The Servlet API is the foundation of almost all Java Web View technologies. Servlet provides the basic mechanism for writing Java classes for web applications. Servlets can respond to HTTP requests, create cookies and maintain sessions.

==Jakarta Pages (JSP) ==

- Built on top of the Servlet API, JSP provides a document-centric, tag-based templates, server programming model which can generate many forms of textual content.
- Java code may be embedded in JSP files and is compiled and executed when a request is received.

==Apache Struts==

- Struts provides for a decoupling of the Controller and the View.
- Requests are received by a Java Class (Controller) which can decide which View to display.
- The actual View can be written in different view technologies, like JSP, free marker template, velocity template etc.
- An XML configuration file is used to specify the "Page Navigation", i.e. the flow of the request to the appropriate Controller, and which View to display based on the outcome of the Controller.
- Competitor: Spring MVC, Grails

==Apache Tapestry==

- A component-based view framework.
- Classes are written as POJOs and byte-code transformed at runtime
- Configured with annotations and naming conventions rather than XML
- Compared to JSPs, enforces a clear separation of HTML markup and Java code.
- HTML templates can be directly previewed by web designers
- Changed component classes are live-reloaded into running application for faster development.
- Uses the Post/Redirect/Get navigation pattern for form submission.
- Competitor: Wicket, JSF

==Apache Tiles==

- This is an HTML templating framework based on the composite pattern.
- It allows for the HTML page to be broken up into multiple "pagelets", called Templates, Definitions and Composing pages.
- At runtime the pagelets are stitched together to generate the final HTML. Pages are written in JSP.
- Competitor: SiteMesh

==Apache Wicket==

- A component-based view framework.
- Pages directly interact with stateful Java components on the server.
- Components and their state are managed by the Wicket framework, freeing the application developer from having to use HttpSession directly to manage state.
- Does not require XML for configuration.
- Compared to JSPs, enforces a clear separation of HTML markup and Java code.
- Web page components are 'pushed' into the HTML markup from the code.
- Competitor: Tapestry, JSF

==Jakarta Faces and Facelets==

- A specification for component-based view frameworks.
- Eclipse Mojarra and Apache MyFaces implementations are available
- Typically uses Facelets for XML/XHTML-based templating.
- Classes are written as POJOs, with Annotations or XML configuration files used to associate them with page and component templates.
- The Unified Expression Language allows binding component fields and events to POJO bean properties and methods.
- Conversion and validation constraints can be specified in Facelets and are automatically applied, normally resulting in reposting of the same page with error information in case of failure.
- Navigation can be via configuration file rules or directly specified in the page.
- Can transparently support Ajax.
- Competitor: Wicket, Tapestry

==SiteMesh==
- SiteMesh is an HTML templating framework based on the "Decoration" model.
- It allows for the creation of a 'decoration' template which is then applied to any other HTML to generate a new HTML.
- The newly generated HTML contains elements from the original HTML blended into the template.
- This allows for the original HTML to be very simple and devoid of any formatting or layout specification.
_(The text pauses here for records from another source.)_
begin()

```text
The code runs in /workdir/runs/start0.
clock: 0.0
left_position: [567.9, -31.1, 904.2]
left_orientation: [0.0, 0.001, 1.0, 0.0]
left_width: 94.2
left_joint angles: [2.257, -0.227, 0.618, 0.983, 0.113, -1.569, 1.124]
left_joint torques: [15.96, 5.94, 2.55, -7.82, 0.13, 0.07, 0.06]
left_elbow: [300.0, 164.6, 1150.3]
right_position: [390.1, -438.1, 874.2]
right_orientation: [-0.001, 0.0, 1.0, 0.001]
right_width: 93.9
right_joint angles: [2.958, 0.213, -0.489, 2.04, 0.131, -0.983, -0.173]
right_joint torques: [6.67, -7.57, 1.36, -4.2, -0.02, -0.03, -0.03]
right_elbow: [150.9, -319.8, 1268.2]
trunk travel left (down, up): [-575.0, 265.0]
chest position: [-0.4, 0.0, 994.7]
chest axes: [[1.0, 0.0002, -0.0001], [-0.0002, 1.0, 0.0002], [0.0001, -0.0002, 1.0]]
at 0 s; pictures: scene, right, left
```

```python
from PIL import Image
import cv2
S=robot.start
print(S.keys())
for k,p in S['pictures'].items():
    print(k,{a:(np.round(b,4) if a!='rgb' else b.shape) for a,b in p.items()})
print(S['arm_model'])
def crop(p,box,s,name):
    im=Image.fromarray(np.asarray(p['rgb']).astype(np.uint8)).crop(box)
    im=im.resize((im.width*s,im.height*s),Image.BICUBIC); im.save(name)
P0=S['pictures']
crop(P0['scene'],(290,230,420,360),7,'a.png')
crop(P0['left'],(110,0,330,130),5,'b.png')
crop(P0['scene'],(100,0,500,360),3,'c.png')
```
The template, in turn, is devoid of any actual information.
- Blending the two allows for a consistent look and feel for all web pages.
- Competitor: Tiles

==Spark==
- Spark a micro web framework built around a simple routing system
- It runs on an embedded Jetty web server by default, but can be configured to run on other webservers.
- It supports three different templates engines: Velocity, FreeMarker and Mustache
- It aims to facilitate rapid development, and does not make use of annotations or proprietary solutions.